Saat ini, Da Nang memiliki Perpustakaan Ilmu Pengetahuan Umum dengan ruang yang indah dan luas, koleksi buku yang kaya, dan tim pustakawan yang antusias, yang secara efektif memenuhi kebutuhan pembaca.
Namun, tidak semua warga memiliki akses dan menikmati layanan berkualitas tersebut. Saat ini, kota ini memiliki 94 komune, kelurahan, dan zona khusus; banyak dari wilayah ini masih kekurangan fasilitas, buku, dan sumber daya manusia perpustakaan yang memadai.
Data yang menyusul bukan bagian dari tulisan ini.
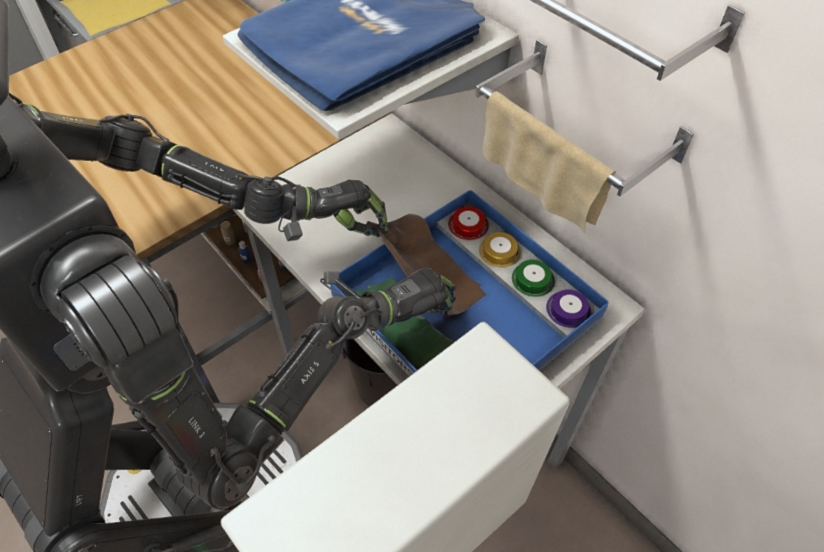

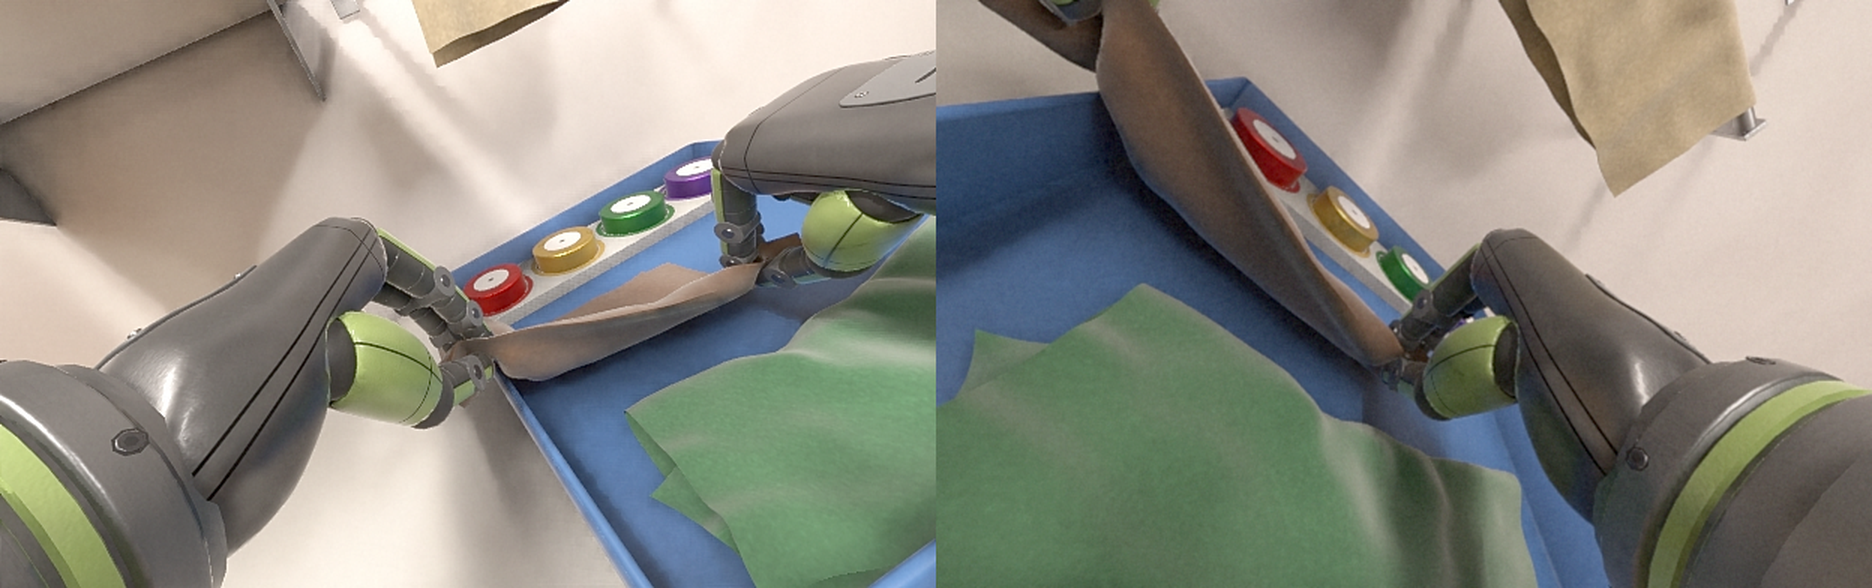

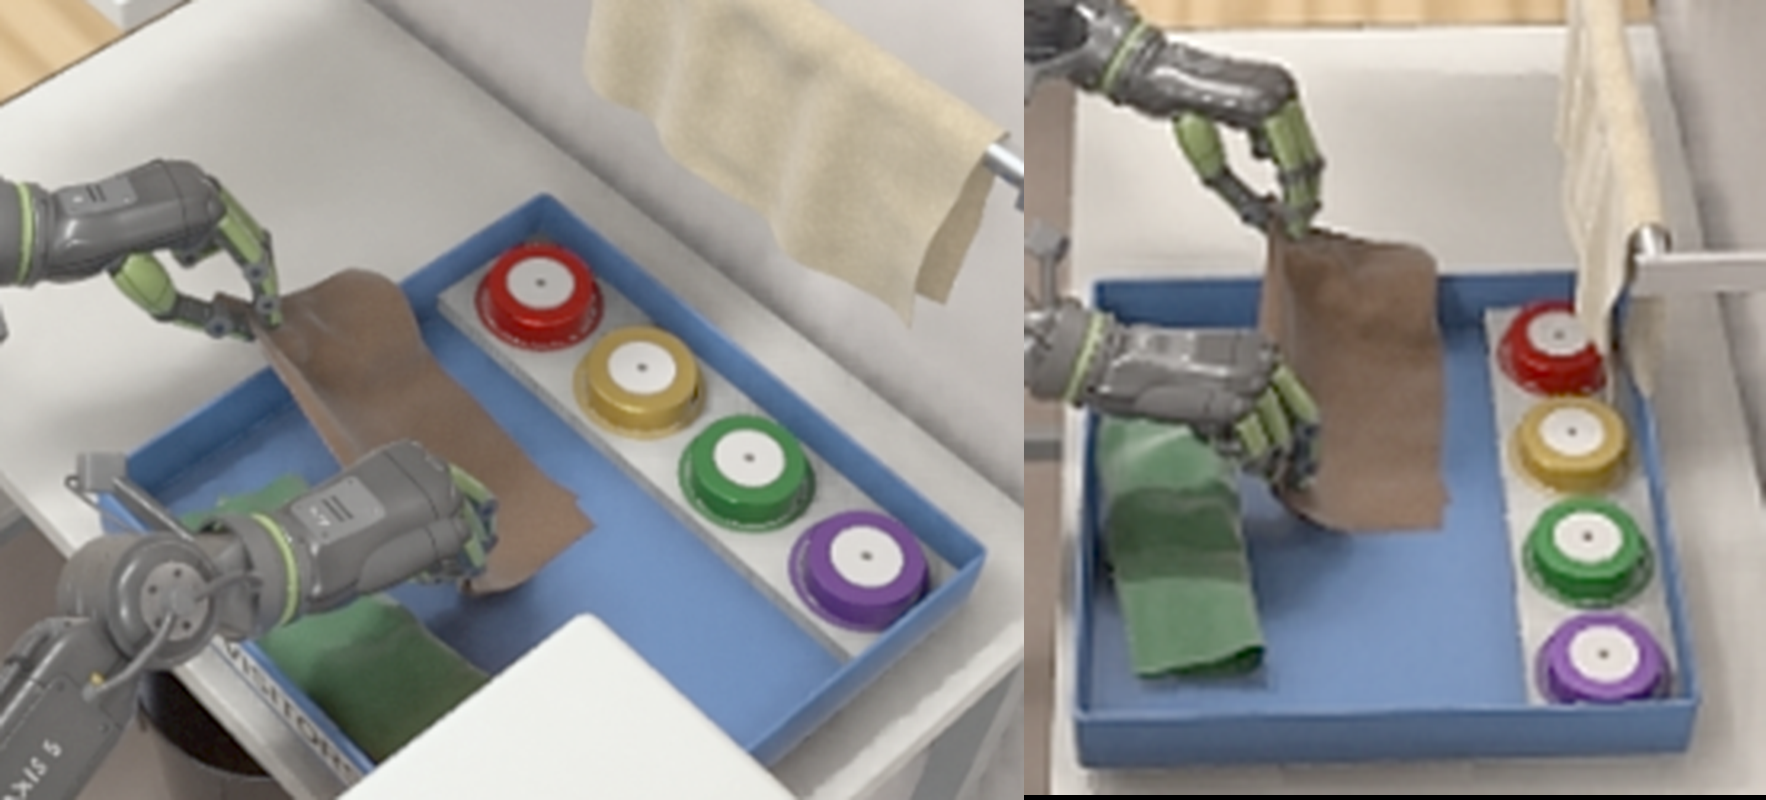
Untuk menjembatani kesenjangan ini, perlu dilakukan investasi komprehensif pada sistem perpustakaan akar rumput, melengkapi beragam sumber buku, dan terutama mengembangkan perpustakaan elektronik untuk memperpendek kesenjangan budaya membaca antara daerah pusat dan pinggiran kota; membantu masyarakat di daerah pinggiran dan daerah yang kurang beruntung memiliki kesempatan untuk mengakses pengetahuan, serta berkontribusi pada penyebaran budaya membaca secara luas di masyarakat.
Tn. HO VAN Y, WAKIL DIREKTUR PUSAT PENYEDIAAN PELAYANAN PUBLIK KECAMATAN HOA KHANH:
Perhatikan ketersediaan staf di perpustakaan.
Koleksi perpustakaan kini kaya dan saling terhubung di seluruh sistem, sehingga berkontribusi dalam menarik pembaca, terutama mahasiswa.
Untuk memastikan keberlanjutan dan keberlangsungan operasional perpustakaan umum dalam jangka panjang, kami berharap pemerintah kota akan memprioritaskan penambahan staf dan menyediakan pendanaan untuk pelatihan bagi staf perpustakaan. Kami juga berharap pemerintah kota akan berinvestasi dalam perangkat lunak dan sistem elektronik yang saling terhubung untuk memastikan integrasi yang lancar di seluruh sektor, yang mengarah pada pengembangan yang berkelanjutan, efisien, dan jangka panjang.